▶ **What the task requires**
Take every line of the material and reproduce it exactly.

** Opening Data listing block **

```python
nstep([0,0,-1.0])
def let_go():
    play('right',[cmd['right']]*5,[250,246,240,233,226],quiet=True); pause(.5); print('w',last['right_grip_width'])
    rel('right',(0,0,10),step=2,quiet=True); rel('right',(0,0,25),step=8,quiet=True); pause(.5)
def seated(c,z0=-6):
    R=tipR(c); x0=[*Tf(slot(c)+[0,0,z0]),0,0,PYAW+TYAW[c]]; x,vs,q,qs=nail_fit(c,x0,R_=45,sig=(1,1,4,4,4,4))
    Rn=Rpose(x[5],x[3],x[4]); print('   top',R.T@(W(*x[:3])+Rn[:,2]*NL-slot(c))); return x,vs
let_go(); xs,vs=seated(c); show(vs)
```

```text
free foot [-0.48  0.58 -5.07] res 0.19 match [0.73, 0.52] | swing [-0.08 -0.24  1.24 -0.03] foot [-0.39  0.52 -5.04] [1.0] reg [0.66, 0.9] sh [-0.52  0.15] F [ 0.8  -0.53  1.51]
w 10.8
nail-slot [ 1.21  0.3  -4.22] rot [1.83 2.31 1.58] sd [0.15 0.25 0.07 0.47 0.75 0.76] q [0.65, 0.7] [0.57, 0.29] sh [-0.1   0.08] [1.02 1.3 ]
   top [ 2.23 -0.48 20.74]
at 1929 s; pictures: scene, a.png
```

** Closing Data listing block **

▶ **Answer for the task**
```python
nstep([0,0,-1.0])
def let_go():
    play('right',[cmd['right']]*5,[250,246,240,233,226],quiet=True); pause(.5); print('w',last['right_grip_width'])
    rel('right',(0,0,10),step=2,quiet=True); rel('right',(0,0,25),step=8,quiet=True); pause(.5)
def seated(c,z0=-6):
    R=tipR(c); x0=[*Tf(slot(c)+[0,0,z0]),0,0,PYAW+TYAW[c]]; x,vs,q,qs=nail_fit(c,x0,R_=45,sig=(1,1,4,4,4,4))
    Rn=Rpose(x[5],x[3],x[4]); print('   top',R.T@(W(*x[:3])+Rn[:,2]*NL-slot(c))); return x,vs
let_go(); xs,vs=seated(c); show(vs)
```

```text
free foot [-0.48  0.58 -5.07] res 0.19 match [0.73, 0.52] | swing [-0.08 -0.24  1.24 -0.03] foot [-0.39  0.52 -5.04] [1.0] reg [0.66, 0.9] sh [-0.52  0.15] F [ 0.8  -0.53  1.51]
w 10.8
nail-slot [ 1.21  0.3  -4.22] rot [1.83 2.31 1.58] sd [0.15 0.25 0.07 0.47 0.75 0.76] q [0.65, 0.7] [0.57, 0.29] sh [-0.1   0.08] [1.02 1.3 ]
   top [ 2.23 -0.48 20.74]
at 1929 s; pictures: scene, a.png
```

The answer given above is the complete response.